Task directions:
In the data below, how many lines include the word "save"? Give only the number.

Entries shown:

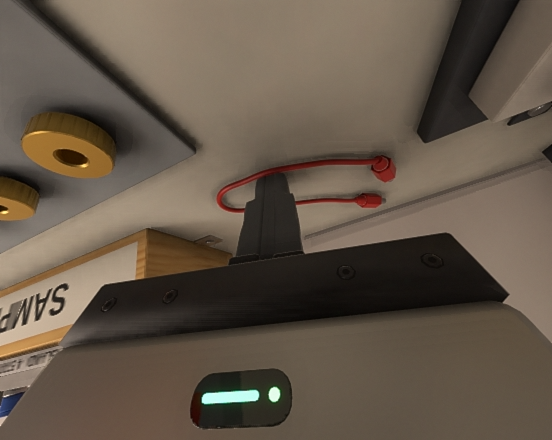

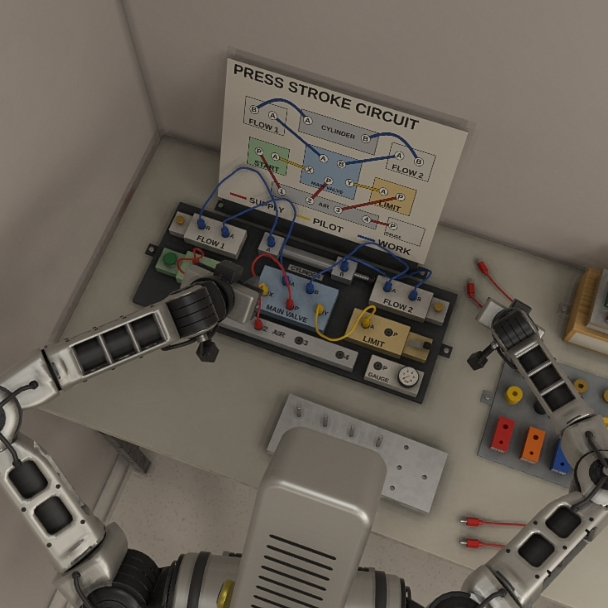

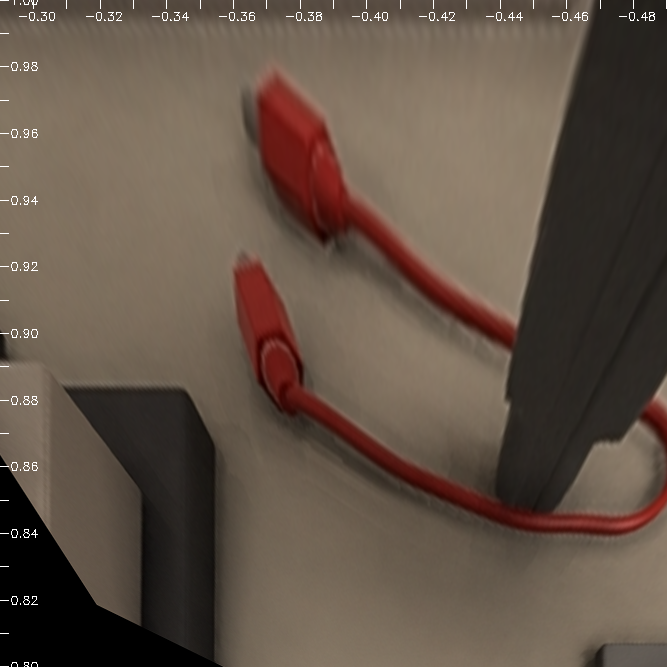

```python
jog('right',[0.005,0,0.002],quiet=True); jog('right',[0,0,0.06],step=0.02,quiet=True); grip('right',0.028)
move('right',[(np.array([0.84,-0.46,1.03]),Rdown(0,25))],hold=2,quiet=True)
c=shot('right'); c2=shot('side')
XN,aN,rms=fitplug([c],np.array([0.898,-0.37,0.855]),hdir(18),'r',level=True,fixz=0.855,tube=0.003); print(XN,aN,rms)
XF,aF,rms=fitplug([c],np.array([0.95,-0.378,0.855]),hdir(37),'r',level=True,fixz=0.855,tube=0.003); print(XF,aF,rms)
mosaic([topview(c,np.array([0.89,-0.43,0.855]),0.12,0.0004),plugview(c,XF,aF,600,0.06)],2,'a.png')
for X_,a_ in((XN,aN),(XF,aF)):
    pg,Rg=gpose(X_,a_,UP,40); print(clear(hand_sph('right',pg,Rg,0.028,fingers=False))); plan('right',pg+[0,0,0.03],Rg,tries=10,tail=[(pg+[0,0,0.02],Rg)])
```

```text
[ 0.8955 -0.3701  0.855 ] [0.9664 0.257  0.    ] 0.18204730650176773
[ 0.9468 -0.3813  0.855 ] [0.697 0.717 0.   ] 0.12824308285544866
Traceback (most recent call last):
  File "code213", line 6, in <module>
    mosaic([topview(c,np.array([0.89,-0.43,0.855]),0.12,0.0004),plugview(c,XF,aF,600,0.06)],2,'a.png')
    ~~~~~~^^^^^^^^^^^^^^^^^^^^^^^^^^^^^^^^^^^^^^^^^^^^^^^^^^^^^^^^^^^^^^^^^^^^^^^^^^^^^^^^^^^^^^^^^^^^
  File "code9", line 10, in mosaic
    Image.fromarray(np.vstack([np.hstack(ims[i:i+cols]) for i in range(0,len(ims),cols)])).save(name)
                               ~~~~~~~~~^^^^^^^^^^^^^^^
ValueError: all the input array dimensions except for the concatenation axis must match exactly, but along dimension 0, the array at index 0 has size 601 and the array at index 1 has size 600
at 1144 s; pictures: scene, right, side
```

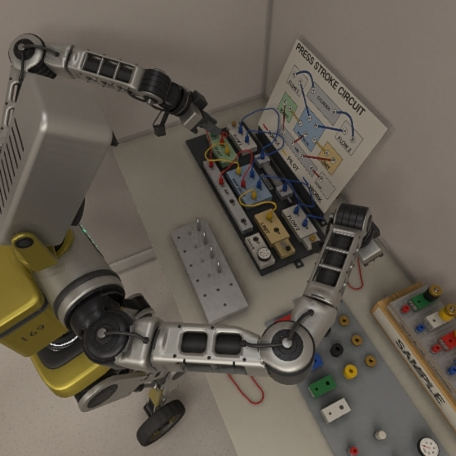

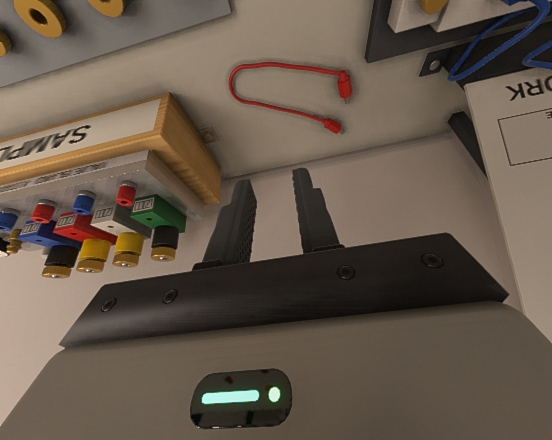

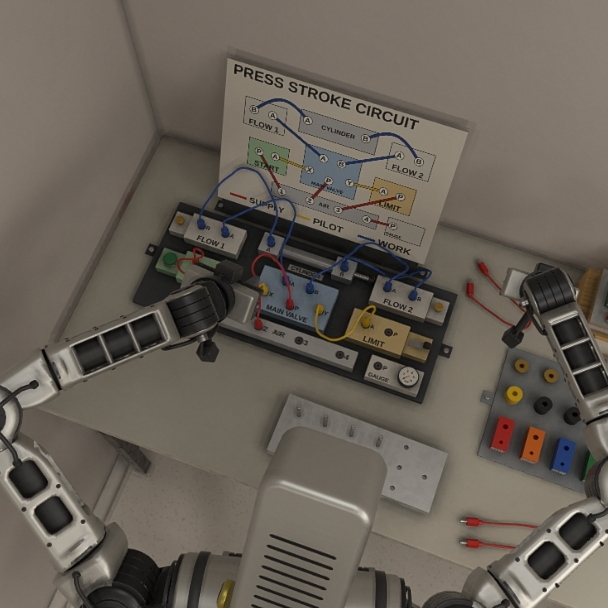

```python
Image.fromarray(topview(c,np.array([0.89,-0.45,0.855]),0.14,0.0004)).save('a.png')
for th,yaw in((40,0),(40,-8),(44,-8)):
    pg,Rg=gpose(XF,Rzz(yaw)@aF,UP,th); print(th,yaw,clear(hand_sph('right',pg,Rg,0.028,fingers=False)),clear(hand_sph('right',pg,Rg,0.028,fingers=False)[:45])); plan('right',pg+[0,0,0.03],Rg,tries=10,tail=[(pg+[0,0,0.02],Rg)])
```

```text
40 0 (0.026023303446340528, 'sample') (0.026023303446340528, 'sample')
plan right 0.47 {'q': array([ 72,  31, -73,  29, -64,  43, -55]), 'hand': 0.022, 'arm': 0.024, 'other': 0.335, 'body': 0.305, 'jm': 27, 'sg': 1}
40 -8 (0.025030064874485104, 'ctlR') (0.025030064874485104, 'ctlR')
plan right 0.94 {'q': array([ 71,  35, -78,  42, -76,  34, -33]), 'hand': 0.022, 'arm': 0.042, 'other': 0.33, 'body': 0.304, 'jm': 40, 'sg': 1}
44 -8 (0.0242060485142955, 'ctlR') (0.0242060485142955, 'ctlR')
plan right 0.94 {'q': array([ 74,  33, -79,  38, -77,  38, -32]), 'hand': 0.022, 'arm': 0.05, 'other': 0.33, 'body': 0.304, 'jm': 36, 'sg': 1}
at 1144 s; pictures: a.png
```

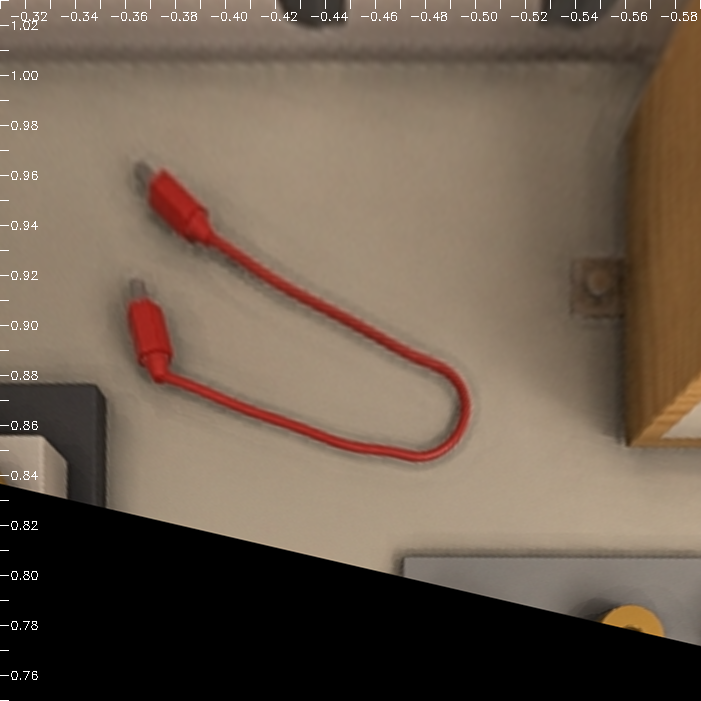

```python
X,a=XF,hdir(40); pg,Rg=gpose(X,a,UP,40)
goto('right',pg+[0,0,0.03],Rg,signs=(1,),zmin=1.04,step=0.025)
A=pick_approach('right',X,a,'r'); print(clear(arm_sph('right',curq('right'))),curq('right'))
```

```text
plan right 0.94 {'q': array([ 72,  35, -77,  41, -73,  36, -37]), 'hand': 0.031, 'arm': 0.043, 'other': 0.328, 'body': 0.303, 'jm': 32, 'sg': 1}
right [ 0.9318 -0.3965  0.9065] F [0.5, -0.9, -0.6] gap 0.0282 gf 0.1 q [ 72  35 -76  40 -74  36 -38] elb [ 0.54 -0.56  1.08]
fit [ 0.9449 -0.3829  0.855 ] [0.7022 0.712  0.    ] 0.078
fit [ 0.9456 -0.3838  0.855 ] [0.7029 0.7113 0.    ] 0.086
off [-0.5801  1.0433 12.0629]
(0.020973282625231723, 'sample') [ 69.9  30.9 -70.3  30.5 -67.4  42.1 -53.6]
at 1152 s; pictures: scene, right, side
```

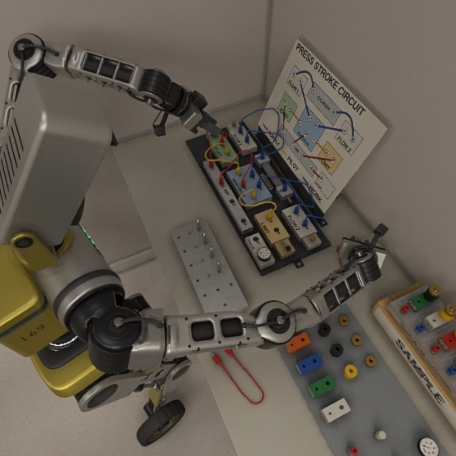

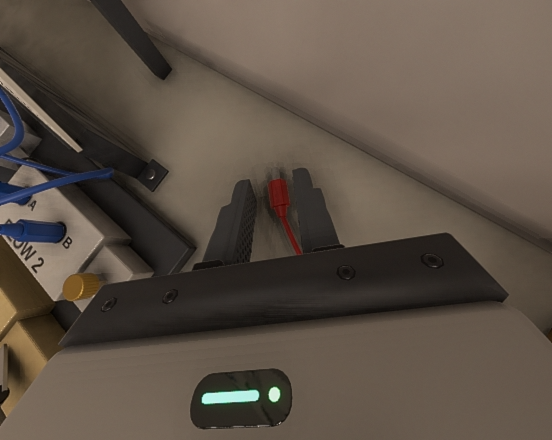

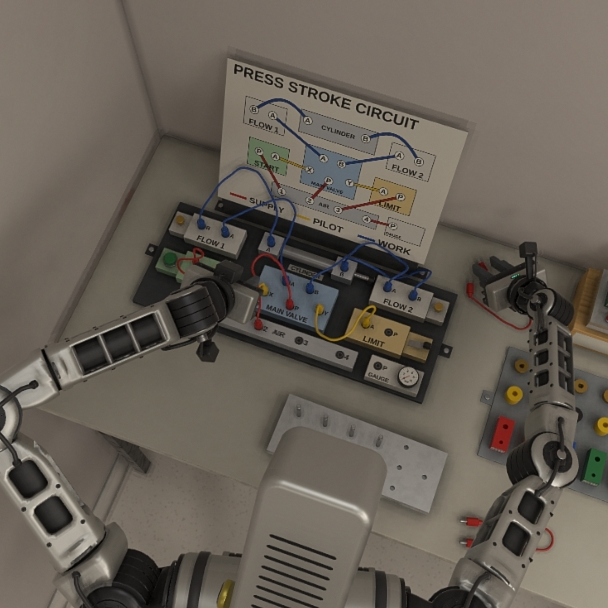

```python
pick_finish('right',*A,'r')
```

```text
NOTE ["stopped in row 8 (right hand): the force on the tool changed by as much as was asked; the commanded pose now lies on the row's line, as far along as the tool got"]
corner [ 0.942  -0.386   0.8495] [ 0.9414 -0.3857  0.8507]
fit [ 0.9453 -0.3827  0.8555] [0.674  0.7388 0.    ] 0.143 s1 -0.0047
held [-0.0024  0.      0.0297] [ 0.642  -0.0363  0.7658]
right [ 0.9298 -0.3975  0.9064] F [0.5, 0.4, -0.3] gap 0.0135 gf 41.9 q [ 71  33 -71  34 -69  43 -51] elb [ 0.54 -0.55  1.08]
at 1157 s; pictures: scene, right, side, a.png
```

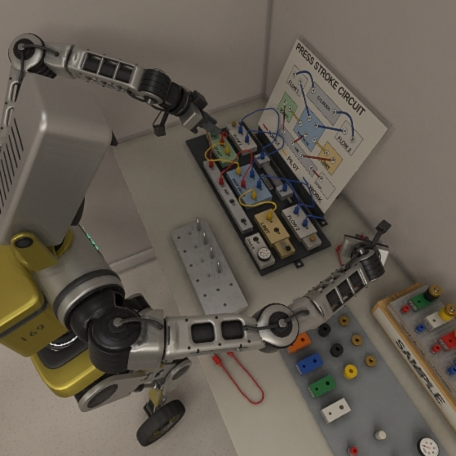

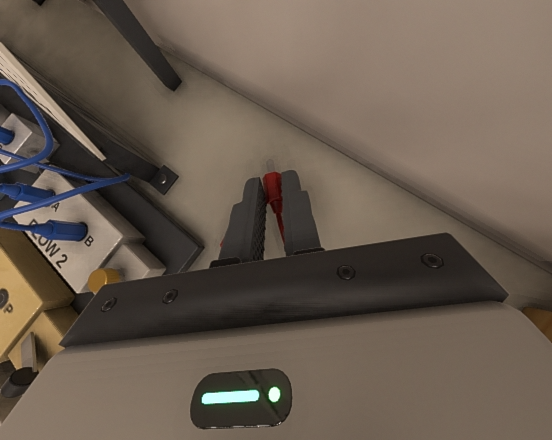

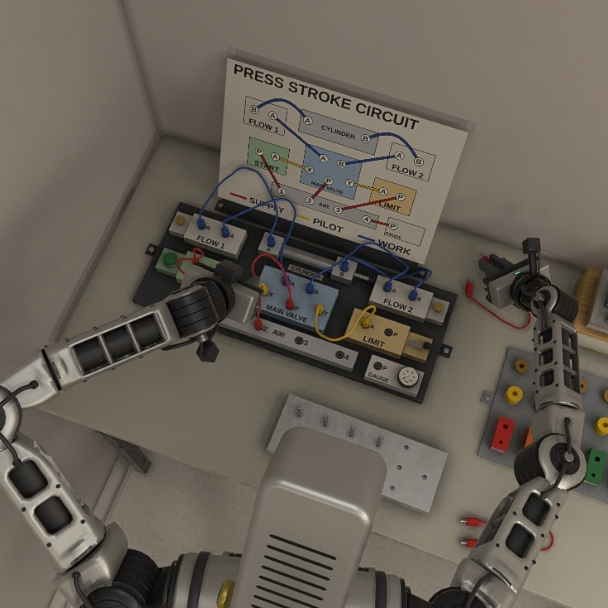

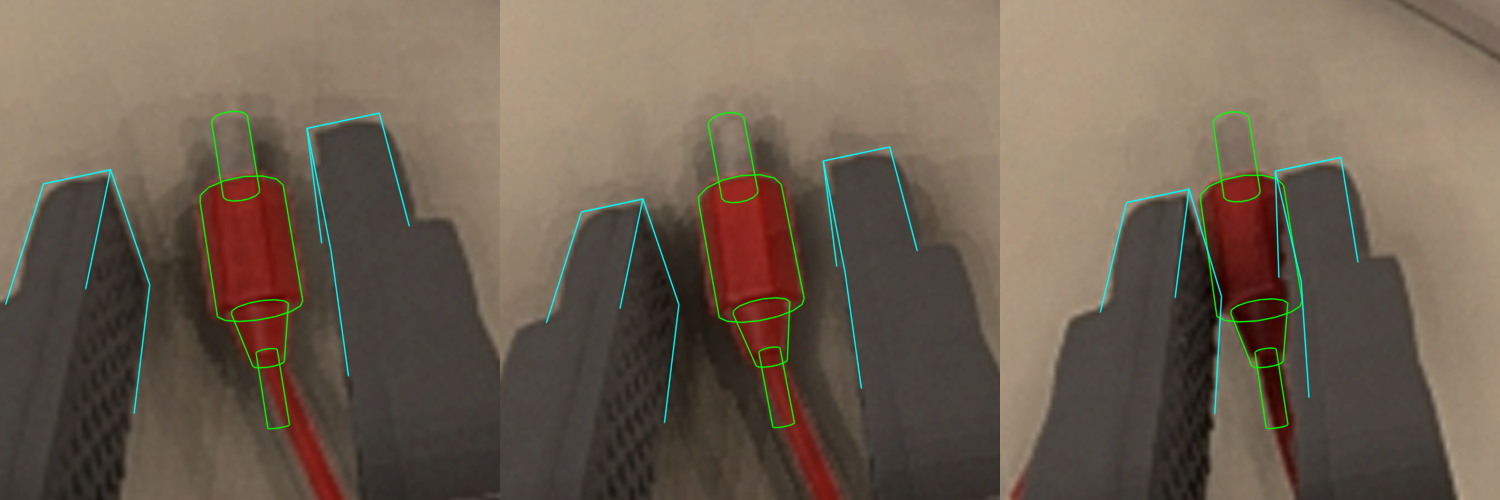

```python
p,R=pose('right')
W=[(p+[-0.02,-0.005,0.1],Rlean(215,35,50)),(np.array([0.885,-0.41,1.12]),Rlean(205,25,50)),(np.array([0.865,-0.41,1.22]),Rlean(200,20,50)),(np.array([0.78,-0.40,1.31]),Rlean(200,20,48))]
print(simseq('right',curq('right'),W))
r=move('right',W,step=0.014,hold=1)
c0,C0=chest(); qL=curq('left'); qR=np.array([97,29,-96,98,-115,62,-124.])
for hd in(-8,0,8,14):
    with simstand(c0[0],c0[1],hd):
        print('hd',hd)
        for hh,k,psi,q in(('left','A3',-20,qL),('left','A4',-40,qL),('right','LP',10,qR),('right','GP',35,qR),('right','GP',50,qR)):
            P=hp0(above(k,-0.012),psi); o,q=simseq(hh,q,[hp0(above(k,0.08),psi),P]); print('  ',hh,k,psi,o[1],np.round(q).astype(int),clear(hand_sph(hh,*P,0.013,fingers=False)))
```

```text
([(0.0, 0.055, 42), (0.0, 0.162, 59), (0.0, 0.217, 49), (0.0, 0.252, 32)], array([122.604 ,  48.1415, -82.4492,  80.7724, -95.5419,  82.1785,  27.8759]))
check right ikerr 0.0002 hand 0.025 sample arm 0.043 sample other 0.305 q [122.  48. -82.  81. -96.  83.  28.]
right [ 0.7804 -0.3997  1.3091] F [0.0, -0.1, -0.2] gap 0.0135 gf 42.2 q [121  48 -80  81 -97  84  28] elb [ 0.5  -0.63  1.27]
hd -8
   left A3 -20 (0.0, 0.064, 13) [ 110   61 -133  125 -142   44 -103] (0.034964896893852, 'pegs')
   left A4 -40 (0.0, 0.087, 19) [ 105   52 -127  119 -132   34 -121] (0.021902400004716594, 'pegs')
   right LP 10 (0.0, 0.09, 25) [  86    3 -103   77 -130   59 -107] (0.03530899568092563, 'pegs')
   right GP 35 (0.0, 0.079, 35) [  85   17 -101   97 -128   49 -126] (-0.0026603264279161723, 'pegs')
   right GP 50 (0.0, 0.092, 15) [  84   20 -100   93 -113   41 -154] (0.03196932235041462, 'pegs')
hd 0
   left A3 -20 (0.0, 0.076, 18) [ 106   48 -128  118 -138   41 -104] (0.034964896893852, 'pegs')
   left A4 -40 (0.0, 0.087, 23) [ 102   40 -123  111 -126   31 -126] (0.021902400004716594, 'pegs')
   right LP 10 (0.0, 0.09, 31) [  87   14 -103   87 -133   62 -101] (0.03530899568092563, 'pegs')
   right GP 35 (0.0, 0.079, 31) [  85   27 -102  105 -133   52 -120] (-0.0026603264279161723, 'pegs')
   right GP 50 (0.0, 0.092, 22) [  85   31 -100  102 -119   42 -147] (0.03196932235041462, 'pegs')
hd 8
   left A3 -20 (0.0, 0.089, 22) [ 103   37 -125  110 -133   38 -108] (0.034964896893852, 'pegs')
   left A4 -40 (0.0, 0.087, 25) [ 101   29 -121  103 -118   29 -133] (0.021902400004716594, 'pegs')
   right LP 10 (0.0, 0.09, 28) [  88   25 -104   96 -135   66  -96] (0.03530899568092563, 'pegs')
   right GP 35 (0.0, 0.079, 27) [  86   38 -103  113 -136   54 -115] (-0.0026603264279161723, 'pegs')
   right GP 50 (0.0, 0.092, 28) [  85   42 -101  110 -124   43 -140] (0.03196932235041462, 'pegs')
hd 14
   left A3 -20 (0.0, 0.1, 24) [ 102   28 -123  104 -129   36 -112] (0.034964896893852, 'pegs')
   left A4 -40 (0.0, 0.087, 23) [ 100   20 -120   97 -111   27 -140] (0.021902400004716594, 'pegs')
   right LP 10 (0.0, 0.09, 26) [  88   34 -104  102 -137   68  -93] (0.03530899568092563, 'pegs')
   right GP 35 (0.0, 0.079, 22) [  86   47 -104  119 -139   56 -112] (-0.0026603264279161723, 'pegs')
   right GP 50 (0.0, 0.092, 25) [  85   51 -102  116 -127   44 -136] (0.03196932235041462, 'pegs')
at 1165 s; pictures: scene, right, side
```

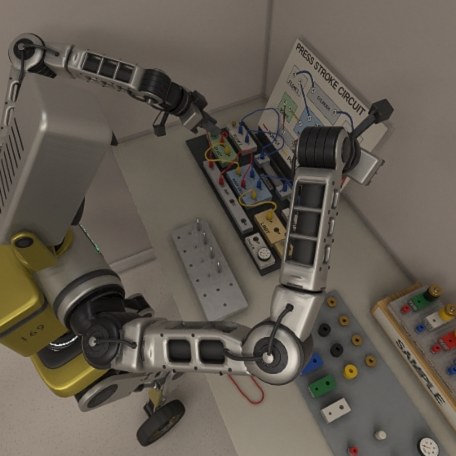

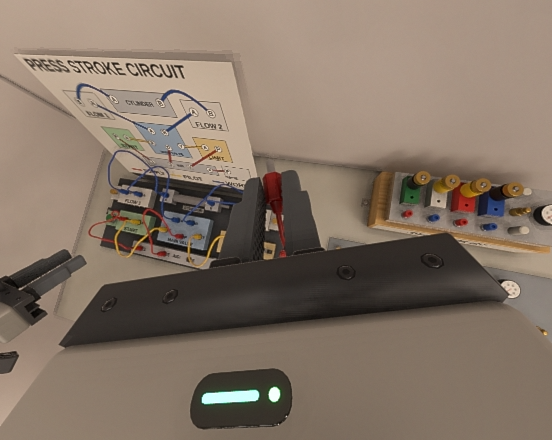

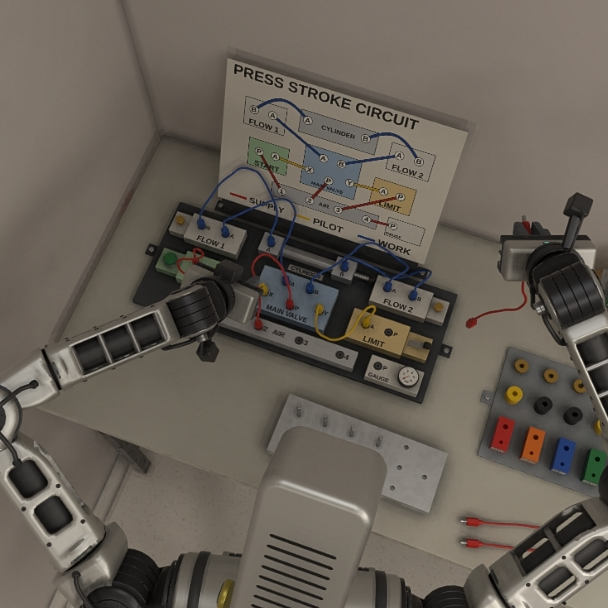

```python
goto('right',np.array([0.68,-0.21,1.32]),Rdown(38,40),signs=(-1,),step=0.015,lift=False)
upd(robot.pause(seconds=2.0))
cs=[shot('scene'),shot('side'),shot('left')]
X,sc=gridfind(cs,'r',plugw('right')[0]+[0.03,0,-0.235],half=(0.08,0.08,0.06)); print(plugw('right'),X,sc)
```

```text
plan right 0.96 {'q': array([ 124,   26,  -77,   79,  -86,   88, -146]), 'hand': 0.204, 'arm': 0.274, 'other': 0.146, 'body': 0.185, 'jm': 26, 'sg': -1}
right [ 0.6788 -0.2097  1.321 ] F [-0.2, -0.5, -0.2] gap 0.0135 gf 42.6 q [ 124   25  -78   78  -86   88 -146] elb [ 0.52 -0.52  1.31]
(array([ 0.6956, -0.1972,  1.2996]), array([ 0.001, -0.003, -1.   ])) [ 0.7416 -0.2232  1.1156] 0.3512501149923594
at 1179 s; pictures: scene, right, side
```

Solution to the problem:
2